Yikes! This cuts close to my area. We occasionally have undergrads solve and refine carbonic anhydrase-sulfonamide structures as a part of a 4-hour biochemistry teaching lab. (We have a whole shelf-full of sulfonamides that make excellent teaching projects.)
_______________________________________
Roger S. Rowlett
Gordon & Dorothy Kline Professor
Department of Chemistry
Colgate University
13 Oak Drive
Hamilton, NY 13346

tel: (315)-228-7245
ofc: (315)-228-7395
fax: (315)-228-7935
email: rrowl...@colgate.edu

On 10/17/2013 12:55 PM, Ethan A Merritt wrote:
On Thursday, 17 October, 2013 10:51:08 Lucas wrote:
Dear all,

I've been lecturing in a structural bioinformatics course where graduate
students (always consisting of people without crystallography background to
that point) are expected to understand the basics on how x-ray structures
are obtained, so that they know what they are using in their bioinformatics
projects.
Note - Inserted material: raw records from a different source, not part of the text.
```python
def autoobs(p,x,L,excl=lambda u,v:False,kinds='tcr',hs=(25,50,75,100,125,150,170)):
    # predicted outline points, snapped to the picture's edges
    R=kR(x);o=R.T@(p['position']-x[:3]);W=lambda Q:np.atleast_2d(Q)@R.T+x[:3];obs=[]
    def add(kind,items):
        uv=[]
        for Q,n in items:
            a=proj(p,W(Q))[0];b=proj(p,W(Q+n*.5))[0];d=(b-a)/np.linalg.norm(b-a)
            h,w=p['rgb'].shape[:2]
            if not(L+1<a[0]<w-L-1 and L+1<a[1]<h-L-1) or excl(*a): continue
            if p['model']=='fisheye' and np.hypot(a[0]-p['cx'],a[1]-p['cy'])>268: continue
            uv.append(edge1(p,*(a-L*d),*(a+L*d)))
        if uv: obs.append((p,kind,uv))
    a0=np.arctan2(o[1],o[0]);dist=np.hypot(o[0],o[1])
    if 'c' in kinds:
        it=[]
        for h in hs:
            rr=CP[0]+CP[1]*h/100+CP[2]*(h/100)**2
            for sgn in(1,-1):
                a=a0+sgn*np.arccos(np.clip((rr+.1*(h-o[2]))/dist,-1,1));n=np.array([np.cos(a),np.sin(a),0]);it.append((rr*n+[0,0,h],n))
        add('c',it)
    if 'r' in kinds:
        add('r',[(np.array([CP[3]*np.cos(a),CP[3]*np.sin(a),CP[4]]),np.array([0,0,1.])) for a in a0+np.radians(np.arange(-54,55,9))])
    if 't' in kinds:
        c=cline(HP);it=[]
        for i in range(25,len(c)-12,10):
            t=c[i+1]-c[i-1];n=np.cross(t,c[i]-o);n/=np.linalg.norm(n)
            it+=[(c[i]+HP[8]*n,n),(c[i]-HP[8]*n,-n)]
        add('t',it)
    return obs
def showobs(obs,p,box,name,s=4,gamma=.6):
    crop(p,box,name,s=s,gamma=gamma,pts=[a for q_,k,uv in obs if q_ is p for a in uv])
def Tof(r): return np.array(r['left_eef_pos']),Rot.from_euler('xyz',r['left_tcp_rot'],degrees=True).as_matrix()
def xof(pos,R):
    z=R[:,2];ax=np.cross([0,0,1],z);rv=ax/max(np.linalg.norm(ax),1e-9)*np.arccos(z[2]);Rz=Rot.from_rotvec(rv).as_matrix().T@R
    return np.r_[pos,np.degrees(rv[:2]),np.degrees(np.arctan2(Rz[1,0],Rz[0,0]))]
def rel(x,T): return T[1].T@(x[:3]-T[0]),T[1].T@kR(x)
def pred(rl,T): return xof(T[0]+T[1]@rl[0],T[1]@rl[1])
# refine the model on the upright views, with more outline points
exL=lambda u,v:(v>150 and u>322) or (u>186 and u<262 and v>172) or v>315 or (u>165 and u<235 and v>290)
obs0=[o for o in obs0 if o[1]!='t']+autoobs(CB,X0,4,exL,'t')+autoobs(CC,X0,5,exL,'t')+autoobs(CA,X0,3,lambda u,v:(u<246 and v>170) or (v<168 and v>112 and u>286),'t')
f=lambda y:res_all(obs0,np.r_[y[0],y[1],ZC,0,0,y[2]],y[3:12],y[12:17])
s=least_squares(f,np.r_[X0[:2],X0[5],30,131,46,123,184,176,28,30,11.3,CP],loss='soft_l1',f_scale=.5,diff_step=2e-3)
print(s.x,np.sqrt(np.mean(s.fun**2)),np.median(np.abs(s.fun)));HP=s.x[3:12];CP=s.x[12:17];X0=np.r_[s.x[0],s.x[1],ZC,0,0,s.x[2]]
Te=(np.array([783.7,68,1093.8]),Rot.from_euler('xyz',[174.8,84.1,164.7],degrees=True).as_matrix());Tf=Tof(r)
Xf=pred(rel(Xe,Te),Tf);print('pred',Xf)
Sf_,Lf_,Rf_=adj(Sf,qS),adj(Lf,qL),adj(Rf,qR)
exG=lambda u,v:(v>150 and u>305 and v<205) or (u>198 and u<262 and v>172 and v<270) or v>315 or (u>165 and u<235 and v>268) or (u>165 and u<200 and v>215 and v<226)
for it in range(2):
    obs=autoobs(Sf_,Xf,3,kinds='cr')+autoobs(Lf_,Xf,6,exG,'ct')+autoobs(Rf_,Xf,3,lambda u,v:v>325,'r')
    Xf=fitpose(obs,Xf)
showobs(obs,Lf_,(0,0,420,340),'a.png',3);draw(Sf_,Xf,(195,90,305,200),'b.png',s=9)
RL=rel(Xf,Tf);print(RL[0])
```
Practices include letting them manually build a segment from an
excellent map and also using Coot to check problems in not so good
structures.

I wonder if there's a list of problematic structures somewhere that I could
use for that practice?
4KAP is a nice cautionary example of failing to properly refine a ligand
after placement.

- Open coot, download 4KAP + map from EDS.
- Navigate to ligand and view difference density map.
- Oops.
- Now open up residue information for the ligand.  Notice anything odd?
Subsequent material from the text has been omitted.